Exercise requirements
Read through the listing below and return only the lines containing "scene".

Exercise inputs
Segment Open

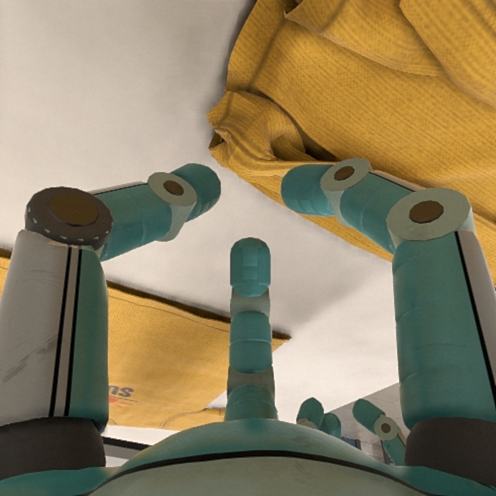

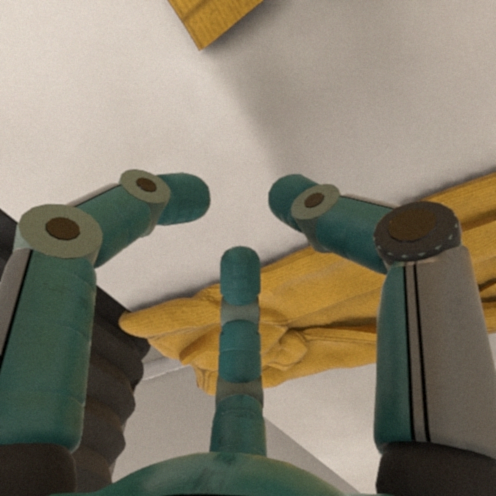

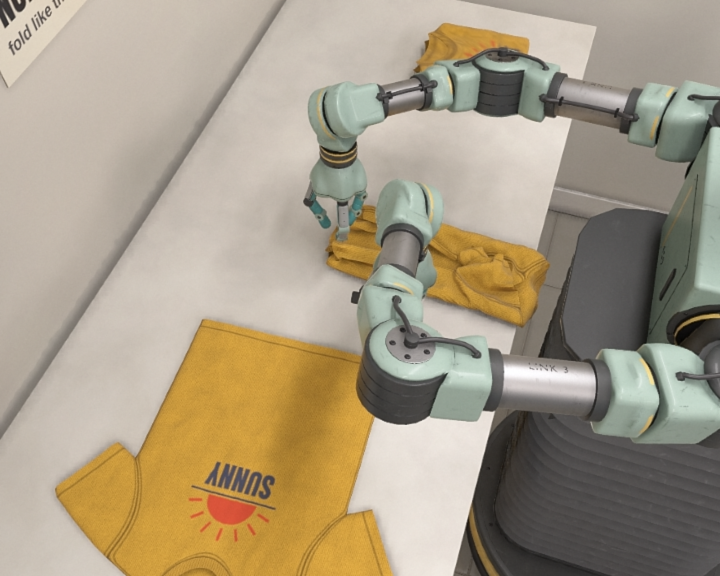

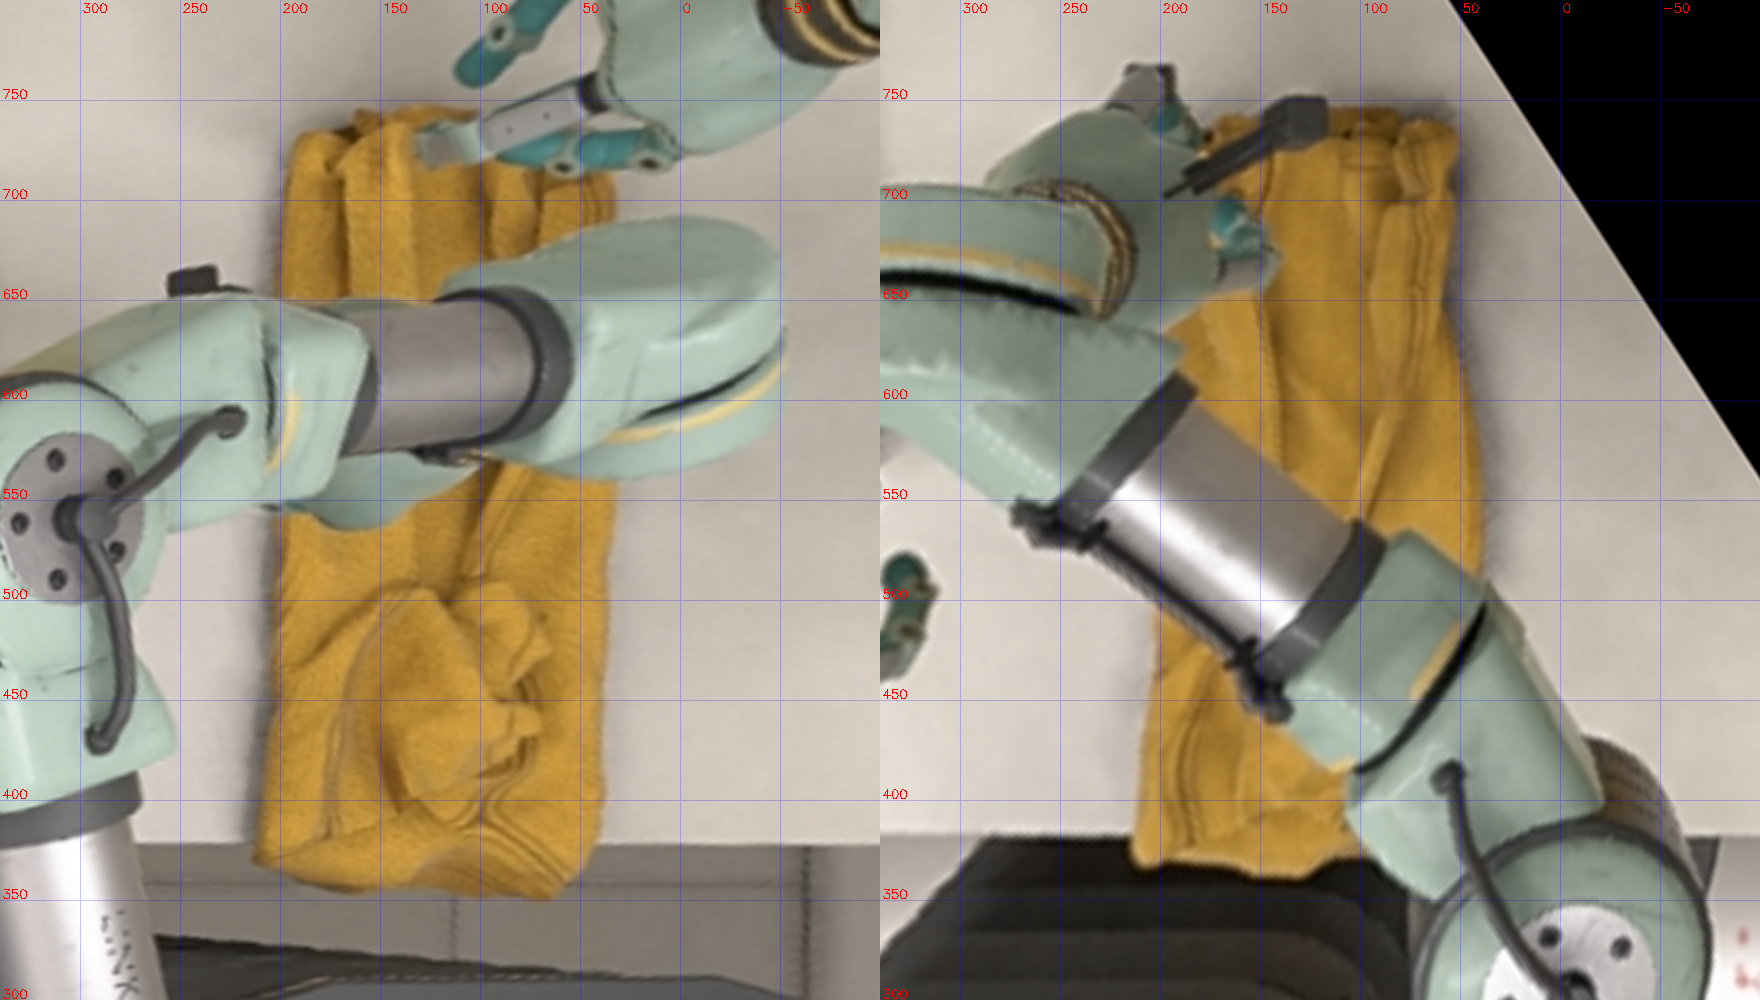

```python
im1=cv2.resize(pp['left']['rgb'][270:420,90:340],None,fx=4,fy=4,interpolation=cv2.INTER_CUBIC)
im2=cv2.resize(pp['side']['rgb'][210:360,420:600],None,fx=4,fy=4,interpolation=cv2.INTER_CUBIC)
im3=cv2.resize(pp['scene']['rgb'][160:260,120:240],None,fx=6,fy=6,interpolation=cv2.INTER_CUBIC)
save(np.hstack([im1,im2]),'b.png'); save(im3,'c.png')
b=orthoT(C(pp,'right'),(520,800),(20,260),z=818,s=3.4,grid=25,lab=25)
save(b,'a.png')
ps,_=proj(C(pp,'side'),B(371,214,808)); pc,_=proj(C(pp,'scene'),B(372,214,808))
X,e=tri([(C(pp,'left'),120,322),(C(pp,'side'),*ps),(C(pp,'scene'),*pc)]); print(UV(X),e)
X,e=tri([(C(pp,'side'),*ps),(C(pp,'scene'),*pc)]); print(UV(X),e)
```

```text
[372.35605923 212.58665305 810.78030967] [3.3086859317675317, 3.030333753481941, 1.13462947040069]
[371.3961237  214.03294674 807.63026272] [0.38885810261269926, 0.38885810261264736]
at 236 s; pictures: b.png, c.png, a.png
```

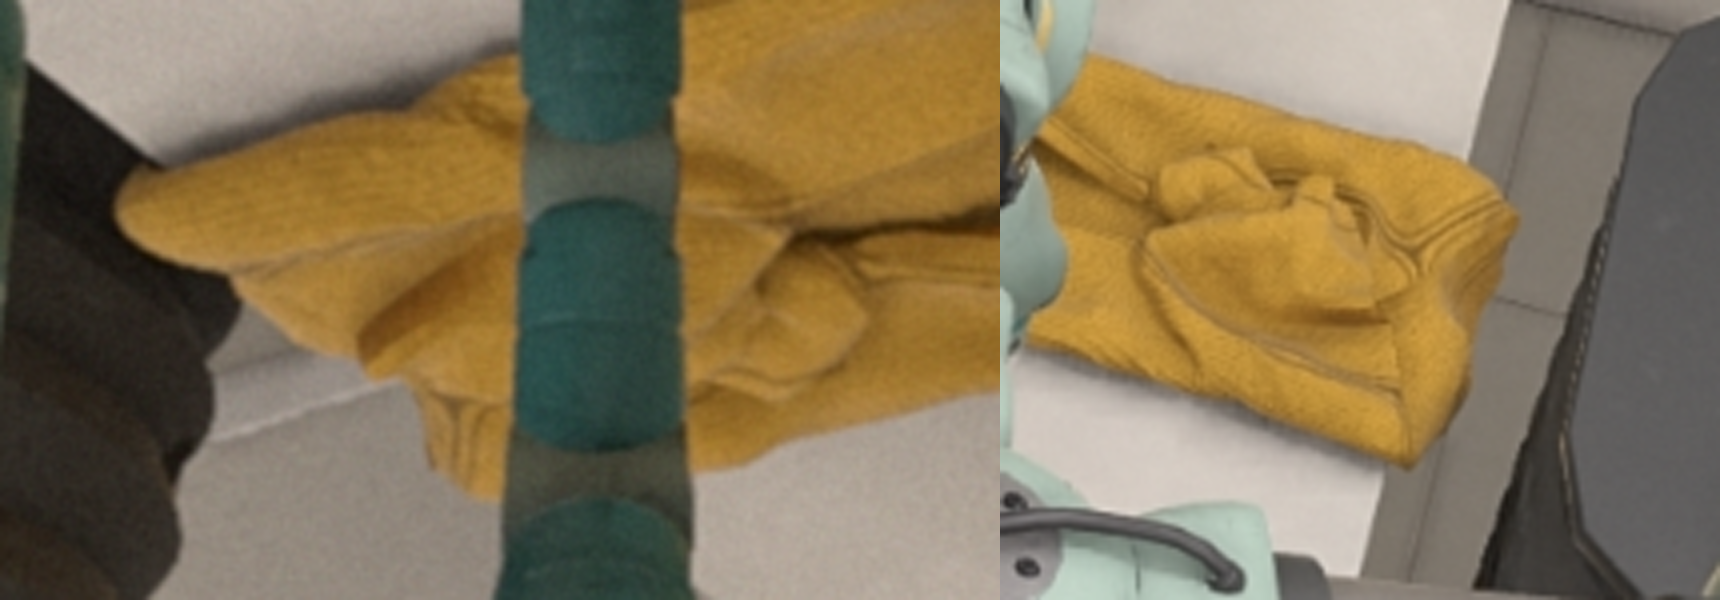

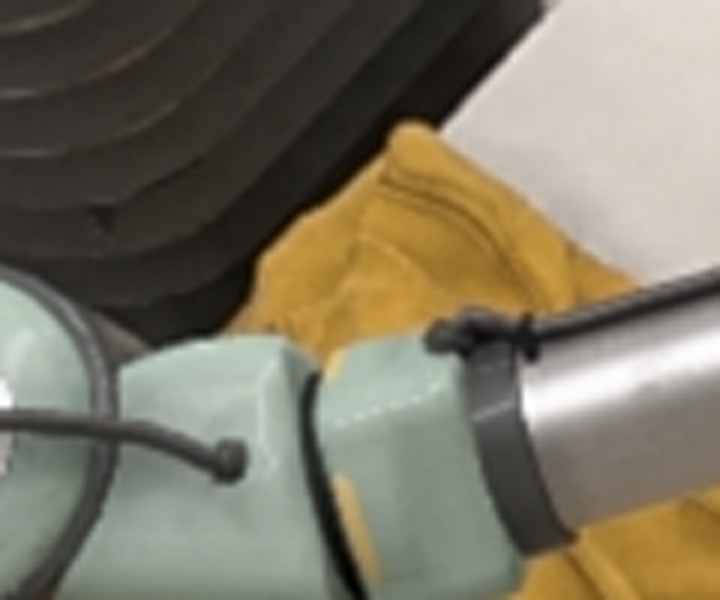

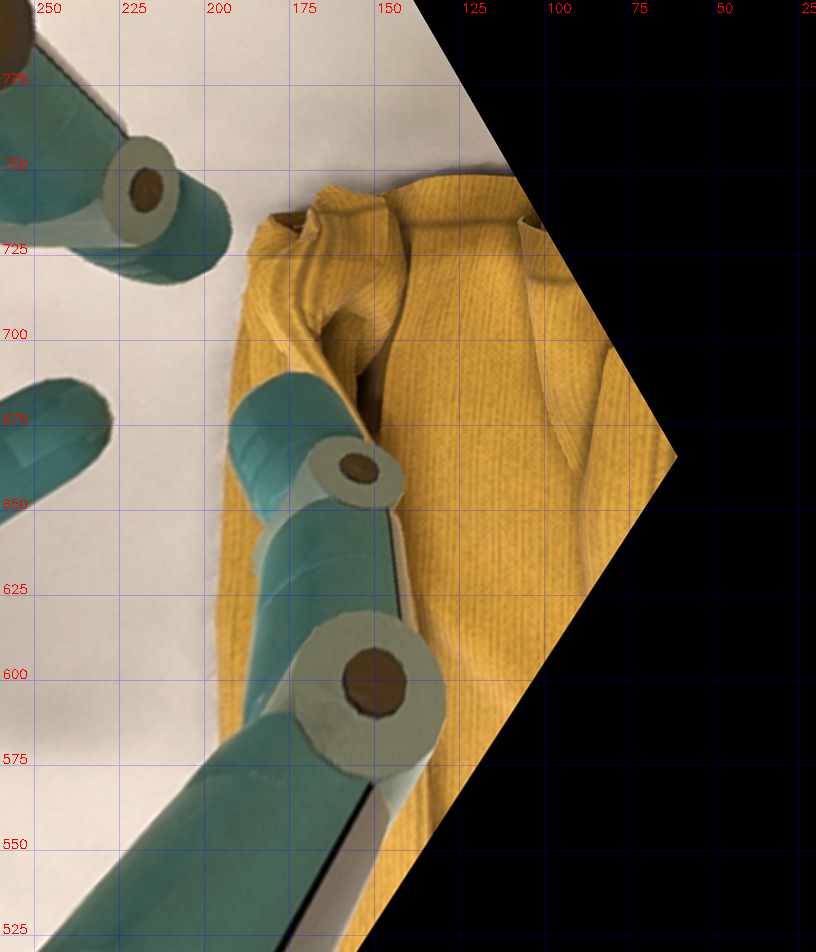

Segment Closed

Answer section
im3=cv2.resize(pp['scene']['rgb'][160:260,120:240],None,fx=6,fy=6,interpolation=cv2.INTER_CUBIC)
ps,_=proj(C(pp,'side'),B(371,214,808)); pc,_=proj(C(pp,'scene'),B(372,214,808))
X,e=tri([(C(pp,'left'),120,322),(C(pp,'side'),*ps),(C(pp,'scene'),*pc)]); print(UV(X),e)
X,e=tri([(C(pp,'side'),*ps),(C(pp,'scene'),*pc)]); print(UV(X),e)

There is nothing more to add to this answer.